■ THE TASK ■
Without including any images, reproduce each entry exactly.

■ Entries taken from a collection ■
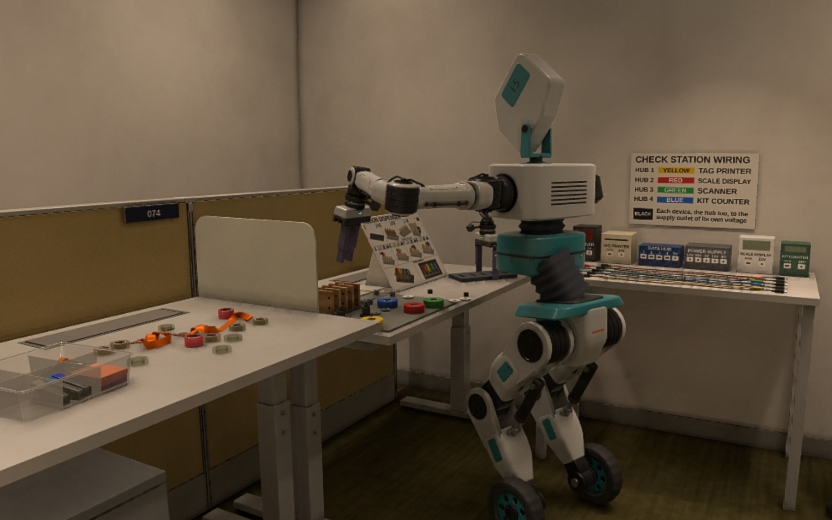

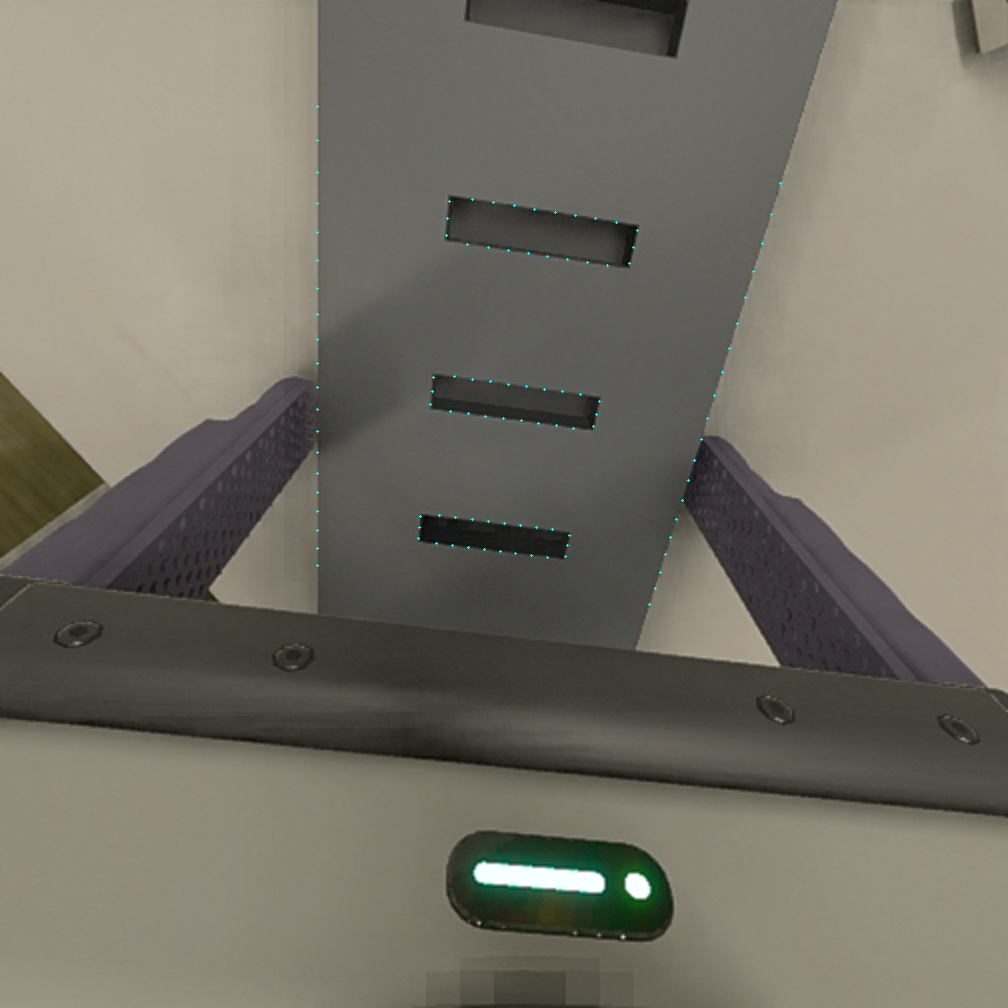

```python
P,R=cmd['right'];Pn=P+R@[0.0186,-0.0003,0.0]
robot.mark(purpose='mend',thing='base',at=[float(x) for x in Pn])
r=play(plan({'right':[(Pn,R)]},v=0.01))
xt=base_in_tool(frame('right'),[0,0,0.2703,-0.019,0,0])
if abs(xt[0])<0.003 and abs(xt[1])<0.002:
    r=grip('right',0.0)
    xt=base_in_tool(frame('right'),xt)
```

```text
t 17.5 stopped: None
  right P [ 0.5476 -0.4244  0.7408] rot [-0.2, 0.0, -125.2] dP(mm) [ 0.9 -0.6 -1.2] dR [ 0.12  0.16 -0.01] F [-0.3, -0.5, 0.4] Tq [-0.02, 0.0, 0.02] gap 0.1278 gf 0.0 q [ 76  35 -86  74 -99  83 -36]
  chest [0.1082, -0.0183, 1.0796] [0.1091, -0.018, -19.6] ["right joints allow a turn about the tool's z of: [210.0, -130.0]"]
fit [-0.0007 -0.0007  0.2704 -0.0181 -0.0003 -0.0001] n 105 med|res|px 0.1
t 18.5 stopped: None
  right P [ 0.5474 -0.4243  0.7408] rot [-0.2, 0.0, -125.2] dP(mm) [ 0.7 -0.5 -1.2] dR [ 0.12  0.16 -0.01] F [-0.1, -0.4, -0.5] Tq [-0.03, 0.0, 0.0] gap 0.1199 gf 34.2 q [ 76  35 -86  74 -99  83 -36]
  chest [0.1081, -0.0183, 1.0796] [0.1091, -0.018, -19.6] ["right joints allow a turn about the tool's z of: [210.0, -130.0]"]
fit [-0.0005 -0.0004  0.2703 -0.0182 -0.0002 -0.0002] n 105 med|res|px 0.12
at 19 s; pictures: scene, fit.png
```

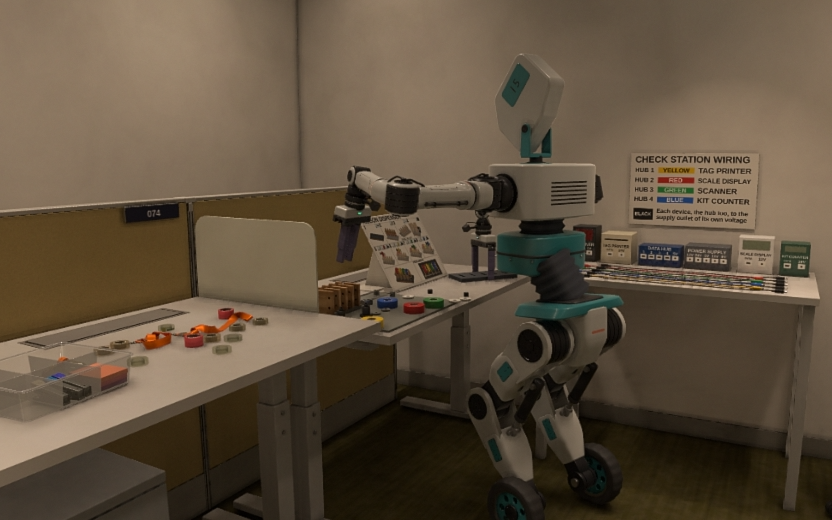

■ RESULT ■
```python
P,R=cmd['right'];Pn=P+R@[0.0186,-0.0003,0.0]
robot.mark(purpose='mend',thing='base',at=[float(x) for x in Pn])
r=play(plan({'right':[(Pn,R)]},v=0.01))
xt=base_in_tool(frame('right'),[0,0,0.2703,-0.019,0,0])
if abs(xt[0])<0.003 and abs(xt[1])<0.002:
    r=grip('right',0.0)
    xt=base_in_tool(frame('right'),xt)
```

```text
t 17.5 stopped: None
  right P [ 0.5476 -0.4244  0.7408] rot [-0.2, 0.0, -125.2] dP(mm) [ 0.9 -0.6 -1.2] dR [ 0.12  0.16 -0.01] F [-0.3, -0.5, 0.4] Tq [-0.02, 0.0, 0.02] gap 0.1278 gf 0.0 q [ 76  35 -86  74 -99  83 -36]
  chest [0.1082, -0.0183, 1.0796] [0.1091, -0.018, -19.6] ["right joints allow a turn about the tool's z of: [210.0, -130.0]"]
fit [-0.0007 -0.0007  0.2704 -0.0181 -0.0003 -0.0001] n 105 med|res|px 0.1
t 18.5 stopped: None
  right P [ 0.5474 -0.4243  0.7408] rot [-0.2, 0.0, -125.2] dP(mm) [ 0.7 -0.5 -1.2] dR [ 0.12  0.16 -0.01] F [-0.1, -0.4, -0.5] Tq [-0.03, 0.0, 0.0] gap 0.1199 gf 34.2 q [ 76  35 -86  74 -99  83 -36]
  chest [0.1081, -0.0183, 1.0796] [0.1091, -0.018, -19.6] ["right joints allow a turn about the tool's z of: [210.0, -130.0]"]
fit [-0.0005 -0.0004  0.2703 -0.0182 -0.0002 -0.0002] n 105 med|res|px 0.12
at 19 s; pictures: scene, fit.png
```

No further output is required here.